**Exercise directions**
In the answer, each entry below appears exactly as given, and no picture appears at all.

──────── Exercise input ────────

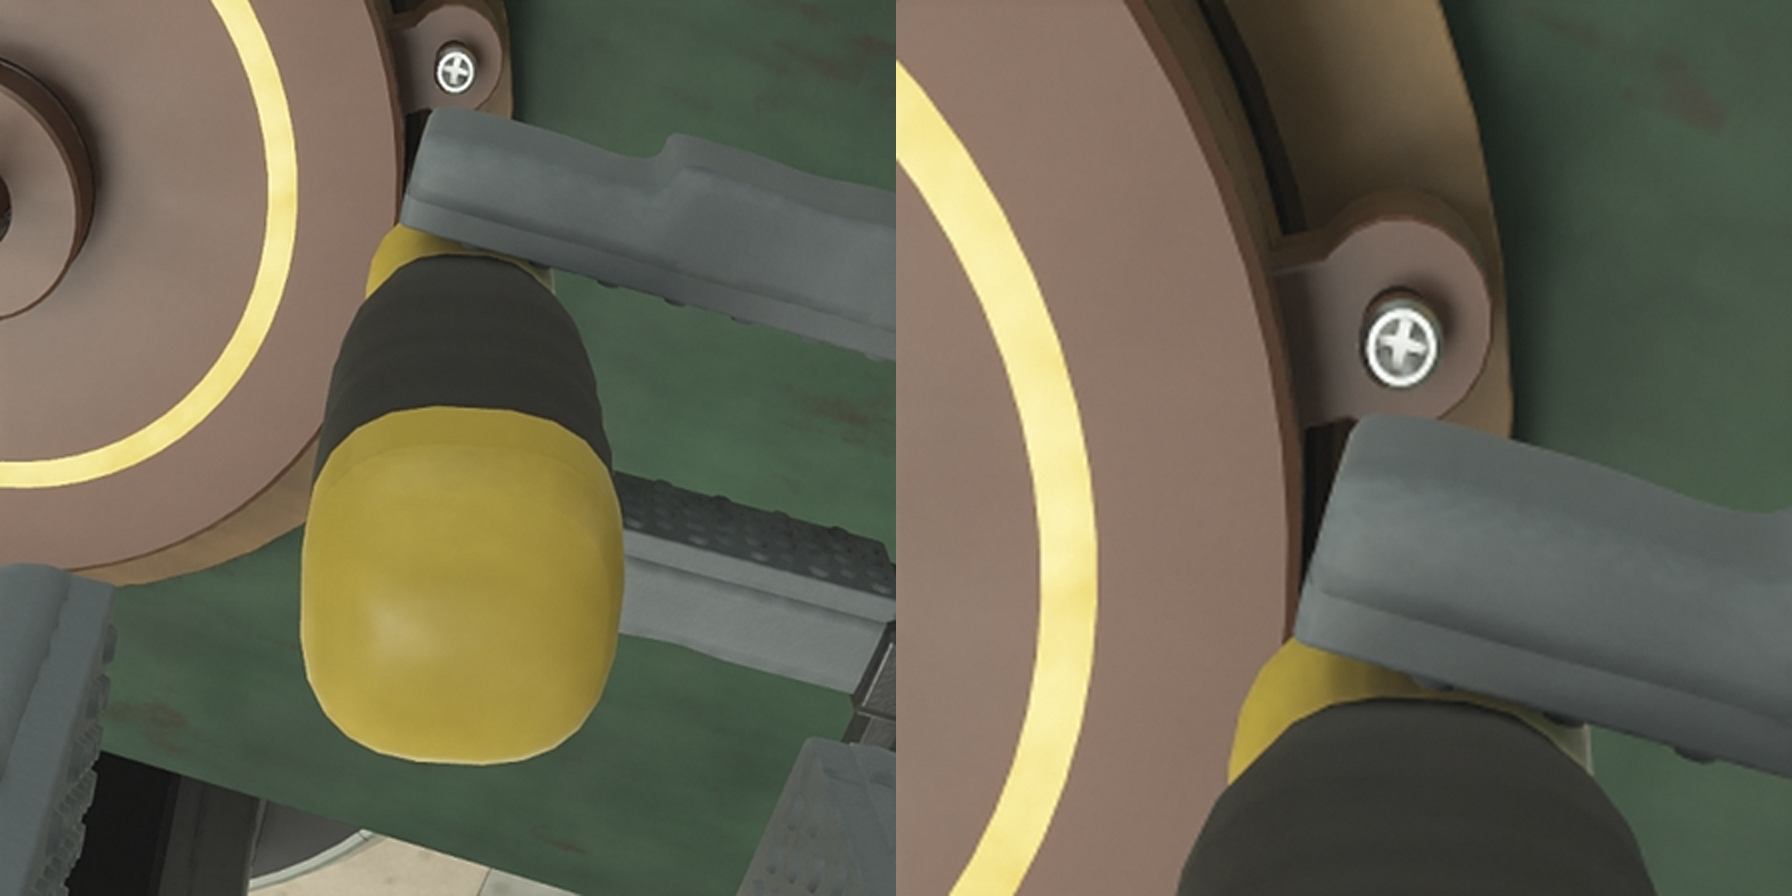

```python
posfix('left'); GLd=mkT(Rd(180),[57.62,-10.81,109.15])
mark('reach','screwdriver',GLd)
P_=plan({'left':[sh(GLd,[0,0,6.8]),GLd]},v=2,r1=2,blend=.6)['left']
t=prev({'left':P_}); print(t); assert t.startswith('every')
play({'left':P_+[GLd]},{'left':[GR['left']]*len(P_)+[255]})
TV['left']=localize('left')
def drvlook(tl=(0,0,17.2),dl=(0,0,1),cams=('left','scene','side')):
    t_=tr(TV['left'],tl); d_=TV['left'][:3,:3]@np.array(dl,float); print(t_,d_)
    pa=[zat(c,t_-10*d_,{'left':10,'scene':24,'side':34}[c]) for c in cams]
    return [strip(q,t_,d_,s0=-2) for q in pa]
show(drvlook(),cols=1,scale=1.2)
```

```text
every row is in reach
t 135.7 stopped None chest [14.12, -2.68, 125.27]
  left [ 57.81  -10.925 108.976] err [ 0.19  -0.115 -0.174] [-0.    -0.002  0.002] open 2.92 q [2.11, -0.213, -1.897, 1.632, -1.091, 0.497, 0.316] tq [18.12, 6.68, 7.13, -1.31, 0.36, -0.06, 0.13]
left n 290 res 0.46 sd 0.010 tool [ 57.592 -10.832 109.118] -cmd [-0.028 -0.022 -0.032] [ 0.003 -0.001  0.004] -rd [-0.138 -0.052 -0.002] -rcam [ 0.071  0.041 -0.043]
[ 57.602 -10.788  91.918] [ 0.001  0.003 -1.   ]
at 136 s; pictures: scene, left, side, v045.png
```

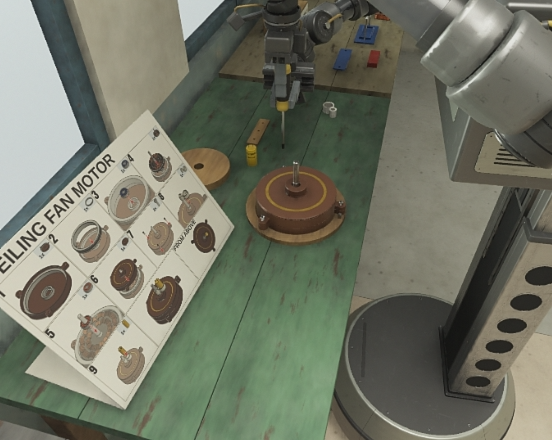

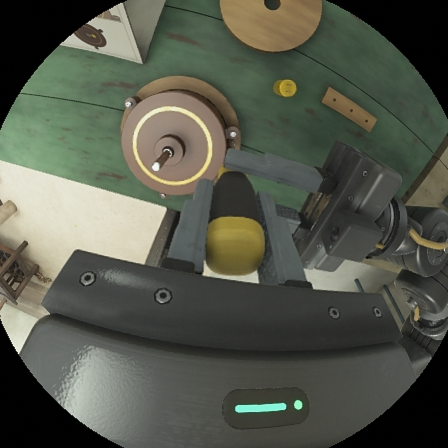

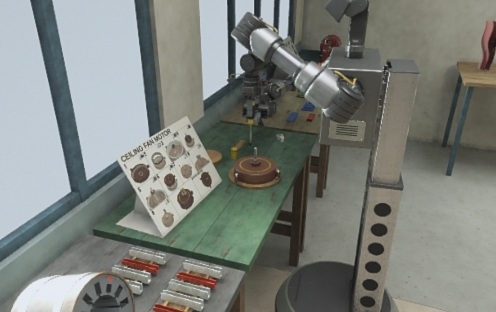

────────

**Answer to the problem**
```python
posfix('left'); GLd=mkT(Rd(180),[57.62,-10.81,109.15])
mark('reach','screwdriver',GLd)
P_=plan({'left':[sh(GLd,[0,0,6.8]),GLd]},v=2,r1=2,blend=.6)['left']
t=prev({'left':P_}); print(t); assert t.startswith('every')
play({'left':P_+[GLd]},{'left':[GR['left']]*len(P_)+[255]})
TV['left']=localize('left')
def drvlook(tl=(0,0,17.2),dl=(0,0,1),cams=('left','scene','side')):
    t_=tr(TV['left'],tl); d_=TV['left'][:3,:3]@np.array(dl,float); print(t_,d_)
    pa=[zat(c,t_-10*d_,{'left':10,'scene':24,'side':34}[c]) for c in cams]
    return [strip(q,t_,d_,s0=-2) for q in pa]
show(drvlook(),cols=1,scale=1.2)
```

```text
every row is in reach
t 135.7 stopped None chest [14.12, -2.68, 125.27]
  left [ 57.81  -10.925 108.976] err [ 0.19  -0.115 -0.174] [-0.    -0.002  0.002] open 2.92 q [2.11, -0.213, -1.897, 1.632, -1.091, 0.497, 0.316] tq [18.12, 6.68, 7.13, -1.31, 0.36, -0.06, 0.13]
left n 290 res 0.46 sd 0.010 tool [ 57.592 -10.832 109.118] -cmd [-0.028 -0.022 -0.032] [ 0.003 -0.001  0.004] -rd [-0.138 -0.052 -0.002] -rcam [ 0.071  0.041 -0.043]
[ 57.602 -10.788  91.918] [ 0.001  0.003 -1.   ]
at 136 s; pictures: scene, left, side, v045.png
```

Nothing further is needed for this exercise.